I appreciated the love and support that came with our role as a ministry family, but I also felt pressure to meet expectations. I felt burdened to please others and wondered if I would pass it on to our children. “What kind of pressure will our kids feel?” “How do we raise our daughter to understand that it is more important to know her position as a child of God than the child of a pastor?”

It was overwhelming. 

When our second daughter was born, I conquered breastfeeding; yet the burden to meet expectations did not go away. It was evident the problem was not in other people’s standards but my own. I mistakenly thought if I parented a certain way and did the right things - whatever those were - our children would be perfect. Like a baker who makes sugar cookies with a cookie cutter, I thought I needed to find the right shape and press it into the dough to produce the right image.

I turned to Scripture to that “pattern” and found something far more helpful. 

1. I found God--a Father who loves me not because I meet expectations--but because He is loving. As a parent, the most important discipline is toward my own heart, to keep me anchored in my identity as a child of God. This is the primary relationship in my life - not my role as a pastor’s wife, mother, or church member. I need to live before him; he is the real audience and the only one I need to please. If you feel your every move is seen and evaluated by people in your ministry, I encourage you to talk with the Lord about this. Examine your heart. Are you living in a fishbowl, trying to maintain an image for others, or enjoying your position as a beloved child of God? Reflect on Romans 8:38-39 & 1 John 4:15-18.

2. I found many principles, but few directives. Over time my husband and I made a list of scriptural parenting values and distilled them down to a few easy-to-remember standards. We organized this into a family mission statement and hung it on our living room wall. As we raised our daughters, we regularly talked about these values and used them in our decision-making. Whether we were considering the movies our children watched with friends or what church activities we would require them to attend, this offered a helpful grid to guide us. The pressure to please others did not go away, but this mission statement gave clarity and helped focus us on God’s standards. As you seek to please him in your parenting, are there a few overarching values on which he wants you to focus? Write these down. Talk about them. Apply them. Consider the principles in Matthew 5-7, John 15 & 1 Corinthians 13.

3. I found timeless prayers for my children. In the epistles, Paul prays for people much like a father interceding for his family. I made a list of these prayers and used them to focus my conversations with God about my family. These help me center on eternal things rather than just this moment or the pressure to please someone. Do you want a few prayers to get you started? Begin praying Ephesians 3:16-19, Philippians 1:9-11, & Colossians 1:9-12.

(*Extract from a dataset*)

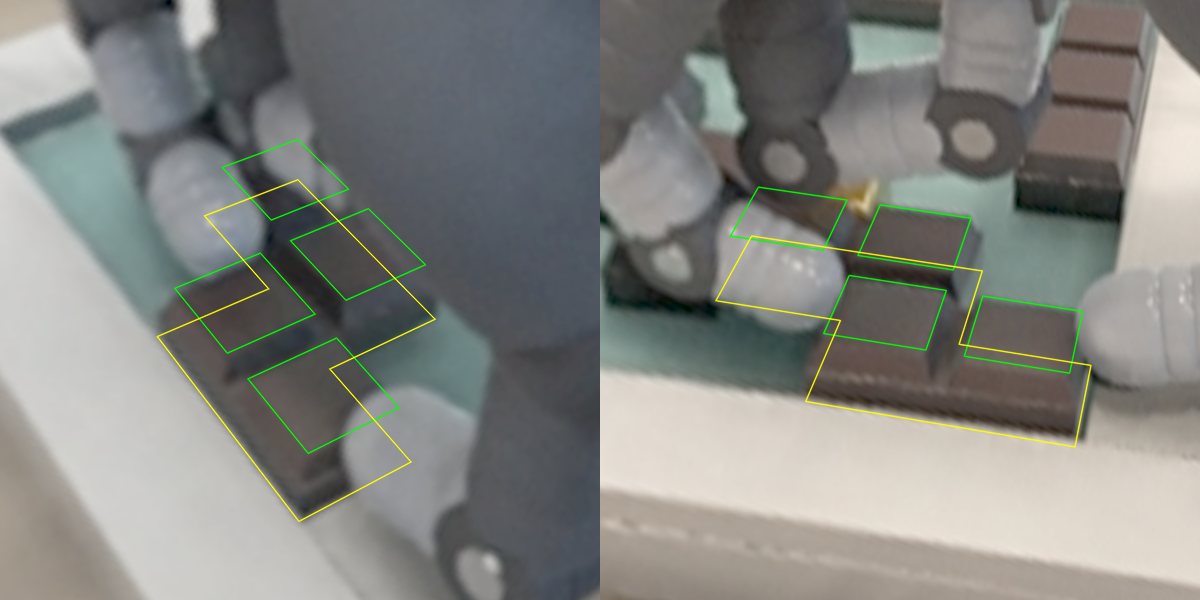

4. I found even God has children who need grace. In the Bible our heavenly Father is constantly dealing with rebellious children. Through His example I am reminded I cannot control outcomes. I may face heartbreak as a mother. My parenting will disappoint others. Even if I were the ideal mom, my children have their own wills and unique journeys with God. God does not guarantee it will go smoothly but He does guarantee grace to meet us in our journey. Do you need to surrender your children to God and entrust them to His care? Remember He is parenting you as you parent them, see Romans 8:14-17 & 2 Corinthians 4:7,17-18.

“Mom, I didn’t live in a fishbowl--you did.” I asked our daughter what she meant. She explained, “Most of the time you kept me from feeling the pressure of everyone’s expectations for a pastor’s kid. You modeled that my relationship with God was about knowing Jesus, not nice behavior.” I silently thanked the Lord. My parenting limitations have been more than covered by his grace!